THE COLD CHAIN SOLUTIONS NEWSLETTER
THE COLD FRONT, ISSUE 5
Frozen and Refrigerated Cold Chain Insights
Welcome to the fifth issue of The Cold Front, presented by RLS Logistics. We proudly offer nationwide cold storage warehousing, less than truckload shipping, truckload transportation and eCommerce fulfillment cold chain solutions. As cold chain experts in frozen and refrigerated logistics, we are focusing on these topics for our February 2021 issue: reefer spot rates, truck driver shortage, and an outlook on diesel. The Cold Front is a monthly summary highlighting pertinent cold chain market data in one concise location. These insights ensure that you have the data you need to make better decisions to fuel your growth. We hope you find this information useful! If you would like data on your specific market, click the button below.
Reefer Spot Rates
The 7-day reefer rate per mile is climbing and shows little indication of letting up anytime soon. Weather events played a significant role in disrupting transportation networks, affecting already tight capacity. Driver shortages, new equipment delays, port activity, and volume increases will continue to create pressure on capacity and drive up rates. Rates are 62.61% higher than where they were this time last year. Much of the increase can be attributed to a rise in per-mile rates; additionally, increased fuel costs are in play. Green shaded areas indicating relatively loose reefer capacity where shippers realize lower rates are getting smaller on the chart below. The red shaded areas indicate tight capacity and substantially higher transportation rates.
Truck Driver Shortage
The truck driver shortage is not a new topic and is frequently resurrected when capacity tightens. The American Trucking Association has been a strong voice of concern for this industry dilemma. There is no question that the truck driver shortage has a direct relationship to trucking rates. The infographic below from Trucks.com indicates that approximately 55% of total truck drivers are between 45-65+ years old. Also, the median hourly wage for drivers is about $2.00 less than production jobs. Lower earnings potential coupled with a lower quality of lifestyle hinders new drivers to the industry. The pandemic has not helped. According to reports, in 2020, truck driving schools graduated 40% fewer drivers than previous years. Also, the FMCSA Clearinghouse legislation requires drivers to register into a database that gives prospective employers real time information about CDL driver drug and alcohol program violations. It is estimated that over 45,000 drivers were put into prohibited status due to this new program. The ATA estimates that the industry will be over 100,000 drivers short by 2023.

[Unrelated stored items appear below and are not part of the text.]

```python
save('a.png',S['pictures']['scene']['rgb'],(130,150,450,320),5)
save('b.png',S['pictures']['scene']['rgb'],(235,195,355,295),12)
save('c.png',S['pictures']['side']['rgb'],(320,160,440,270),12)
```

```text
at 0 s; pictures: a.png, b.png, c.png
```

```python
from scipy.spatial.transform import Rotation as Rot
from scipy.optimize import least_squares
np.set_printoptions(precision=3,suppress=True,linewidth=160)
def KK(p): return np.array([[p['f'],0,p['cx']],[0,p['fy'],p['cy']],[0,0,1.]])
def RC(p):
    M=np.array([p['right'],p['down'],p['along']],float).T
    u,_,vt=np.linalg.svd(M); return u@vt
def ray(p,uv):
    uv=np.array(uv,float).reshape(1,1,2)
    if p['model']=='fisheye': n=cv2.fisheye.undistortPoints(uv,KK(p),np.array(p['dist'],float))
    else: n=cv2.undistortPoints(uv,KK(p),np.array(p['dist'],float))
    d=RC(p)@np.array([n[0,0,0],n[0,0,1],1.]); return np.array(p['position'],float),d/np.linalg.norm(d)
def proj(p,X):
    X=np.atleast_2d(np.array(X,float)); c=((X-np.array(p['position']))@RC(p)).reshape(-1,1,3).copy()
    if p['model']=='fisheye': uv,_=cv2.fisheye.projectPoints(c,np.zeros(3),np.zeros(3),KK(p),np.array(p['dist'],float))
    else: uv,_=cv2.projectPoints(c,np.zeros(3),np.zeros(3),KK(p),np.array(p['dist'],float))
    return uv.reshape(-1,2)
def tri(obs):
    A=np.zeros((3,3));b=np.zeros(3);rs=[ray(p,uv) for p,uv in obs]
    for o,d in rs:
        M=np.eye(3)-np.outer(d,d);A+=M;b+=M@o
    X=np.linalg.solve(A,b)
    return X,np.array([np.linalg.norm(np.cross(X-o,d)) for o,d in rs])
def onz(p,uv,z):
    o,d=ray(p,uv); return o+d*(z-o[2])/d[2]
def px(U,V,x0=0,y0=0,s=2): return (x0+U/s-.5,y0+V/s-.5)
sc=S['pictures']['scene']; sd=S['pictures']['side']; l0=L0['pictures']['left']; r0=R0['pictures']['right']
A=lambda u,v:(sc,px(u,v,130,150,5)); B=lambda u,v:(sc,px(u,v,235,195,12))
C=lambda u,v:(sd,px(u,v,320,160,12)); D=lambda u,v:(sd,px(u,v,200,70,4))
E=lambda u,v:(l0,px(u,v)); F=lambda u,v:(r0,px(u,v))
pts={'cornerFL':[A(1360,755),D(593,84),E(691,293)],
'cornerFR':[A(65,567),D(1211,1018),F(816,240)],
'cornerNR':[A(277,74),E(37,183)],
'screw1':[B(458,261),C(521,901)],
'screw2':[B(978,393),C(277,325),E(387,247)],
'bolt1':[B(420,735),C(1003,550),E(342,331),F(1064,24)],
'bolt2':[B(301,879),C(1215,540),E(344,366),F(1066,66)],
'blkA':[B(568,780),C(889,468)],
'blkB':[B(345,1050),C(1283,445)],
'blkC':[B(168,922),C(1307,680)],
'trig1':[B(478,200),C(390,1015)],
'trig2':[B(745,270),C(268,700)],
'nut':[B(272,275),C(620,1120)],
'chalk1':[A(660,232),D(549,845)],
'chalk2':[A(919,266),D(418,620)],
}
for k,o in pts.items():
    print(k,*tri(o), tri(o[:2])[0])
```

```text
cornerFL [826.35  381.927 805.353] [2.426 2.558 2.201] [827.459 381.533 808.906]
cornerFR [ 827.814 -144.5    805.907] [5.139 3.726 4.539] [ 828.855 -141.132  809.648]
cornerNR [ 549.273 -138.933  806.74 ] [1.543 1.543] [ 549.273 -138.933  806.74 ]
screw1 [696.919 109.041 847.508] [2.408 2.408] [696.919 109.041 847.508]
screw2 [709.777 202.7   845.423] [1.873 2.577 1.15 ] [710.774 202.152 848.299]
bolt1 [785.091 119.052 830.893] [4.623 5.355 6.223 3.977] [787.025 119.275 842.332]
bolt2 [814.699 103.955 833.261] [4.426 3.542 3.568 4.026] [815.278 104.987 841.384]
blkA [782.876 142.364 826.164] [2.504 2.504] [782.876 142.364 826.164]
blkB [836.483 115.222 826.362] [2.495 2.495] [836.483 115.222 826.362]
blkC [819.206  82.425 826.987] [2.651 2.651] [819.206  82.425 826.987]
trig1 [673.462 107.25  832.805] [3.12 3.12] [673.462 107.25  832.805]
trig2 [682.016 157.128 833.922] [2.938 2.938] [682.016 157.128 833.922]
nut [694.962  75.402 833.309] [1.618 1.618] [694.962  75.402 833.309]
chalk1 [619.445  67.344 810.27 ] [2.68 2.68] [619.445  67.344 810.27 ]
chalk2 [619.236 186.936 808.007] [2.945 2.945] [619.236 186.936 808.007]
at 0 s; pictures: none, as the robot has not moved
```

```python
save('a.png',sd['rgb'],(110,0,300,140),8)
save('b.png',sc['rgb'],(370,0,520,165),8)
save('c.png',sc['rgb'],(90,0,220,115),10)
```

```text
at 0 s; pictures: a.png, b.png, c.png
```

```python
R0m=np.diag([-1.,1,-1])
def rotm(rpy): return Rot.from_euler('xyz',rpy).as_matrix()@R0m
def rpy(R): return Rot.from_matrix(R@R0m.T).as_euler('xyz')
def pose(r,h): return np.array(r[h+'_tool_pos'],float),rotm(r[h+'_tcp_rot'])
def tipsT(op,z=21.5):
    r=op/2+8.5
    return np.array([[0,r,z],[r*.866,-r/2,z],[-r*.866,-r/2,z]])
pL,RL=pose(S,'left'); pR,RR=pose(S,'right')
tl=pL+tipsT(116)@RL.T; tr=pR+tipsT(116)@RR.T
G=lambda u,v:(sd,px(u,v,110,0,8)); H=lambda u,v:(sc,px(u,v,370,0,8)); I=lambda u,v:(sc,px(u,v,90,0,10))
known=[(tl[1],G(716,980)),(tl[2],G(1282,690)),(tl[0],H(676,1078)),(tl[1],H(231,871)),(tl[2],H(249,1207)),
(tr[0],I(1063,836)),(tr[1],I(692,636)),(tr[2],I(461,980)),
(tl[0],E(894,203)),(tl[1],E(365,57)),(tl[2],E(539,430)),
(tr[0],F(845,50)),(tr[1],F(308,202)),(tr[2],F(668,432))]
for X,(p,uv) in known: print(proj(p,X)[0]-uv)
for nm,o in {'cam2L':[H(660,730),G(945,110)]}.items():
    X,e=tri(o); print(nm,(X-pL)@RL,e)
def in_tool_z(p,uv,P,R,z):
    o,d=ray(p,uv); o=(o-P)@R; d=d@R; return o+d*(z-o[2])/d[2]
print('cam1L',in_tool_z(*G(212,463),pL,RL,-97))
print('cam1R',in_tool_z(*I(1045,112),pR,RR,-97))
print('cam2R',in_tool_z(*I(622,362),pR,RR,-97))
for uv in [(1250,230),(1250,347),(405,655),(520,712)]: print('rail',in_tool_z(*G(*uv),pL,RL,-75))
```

The cost per barrel of oil has increased 63% from November 1st to today. As the global economy and states begin easing restrictions and focusing on economic recovery, oil inventories are expected to drawdown. Congress has passed a $1.9 trillion coronavirus relief bill, the largest stimulus plan in US history, which is expected to fuel a very strong US economic recovery, affecting oil and diesel demand. Oil prices and inflation are connected. As oil prices increase, costs of manufacturing and distribution increase, resulting in higher inflation. As consumers, we will be paying more for our products than we did last year.